Former roller coaster at Coney Island, Brooklyn, New York

The Thunderbolt was a wooden roller coaster located at Coney Island in Brooklyn, New York. Designed by John Miller, it operated from 1925 until 1982 and remained standing until it was demolished in 2000. The demolition was controversial, as the property owner Horace Bullard was not notified, nor had any formal inspection been done on the structure.

In June 2013, it was announced that a new steel roller coaster would be constructed on Coney Island named the Thunderbolt. The steel coaster opened in 2014 and uses a completely different design.

== In popular culture ==
It was featured briefly in Woody Allen's 1977 film Annie Hall as the boyhood home of Alvy Singer (Allen's character). The house was a real residence, built in 1895 as the Kensington Hotel. The roller coaster was constructed with part of its track scaling the top of the building.
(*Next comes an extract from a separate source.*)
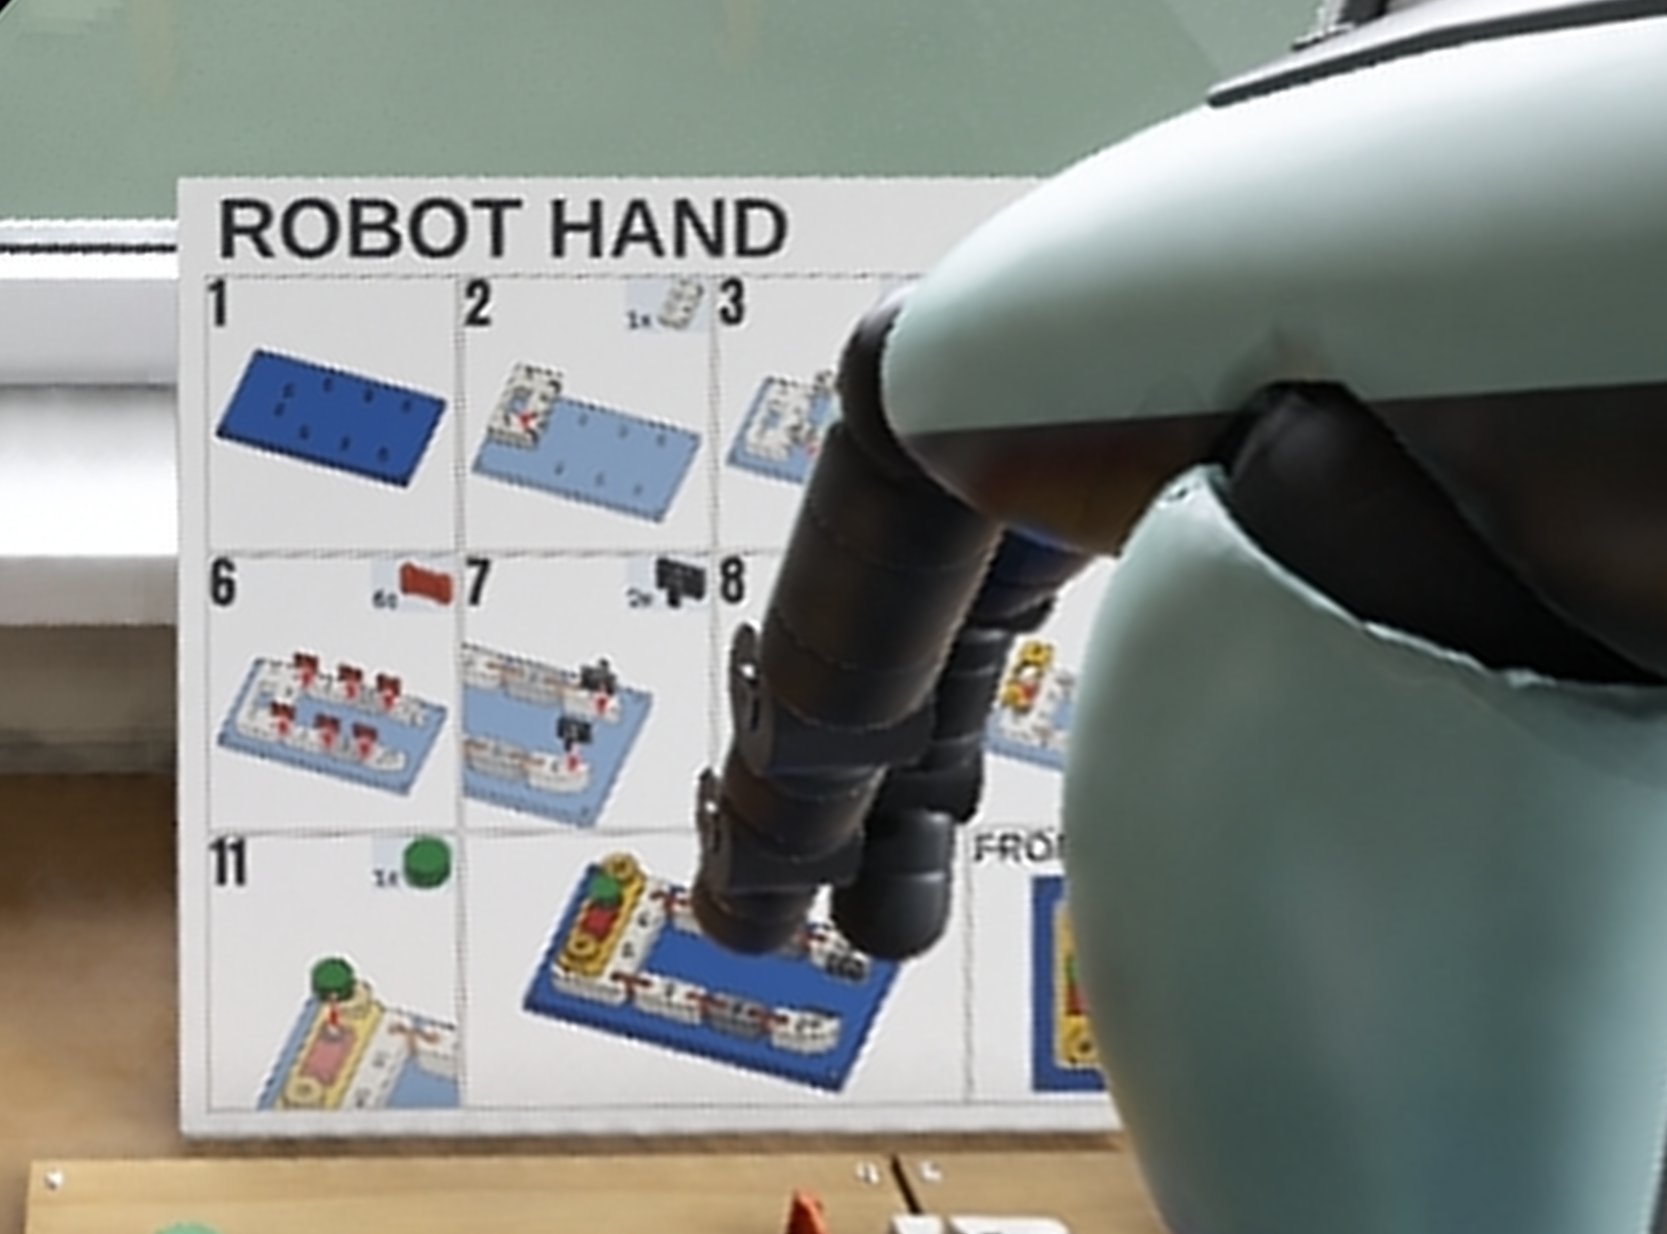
The indie rock/slowcore band Red House Painters 1993 album, Red House Painters (Rollercoaster) features a sepia toned photograph of the Thunderbolt as its cover art. The last film to photograph the Thunderbolt was Requiem for a Dream.

In the 1995 IMAX film Across the Sea of Time, the coaster is featured in abandoned condition.

In the 1998 movie He Got Game, Spike Lee features the coaster in its dilapidated state.

In the 2025 video game Old Skies, an area in front of the abandoned rollercoaster is a time travelling landing point from the future back to 1993.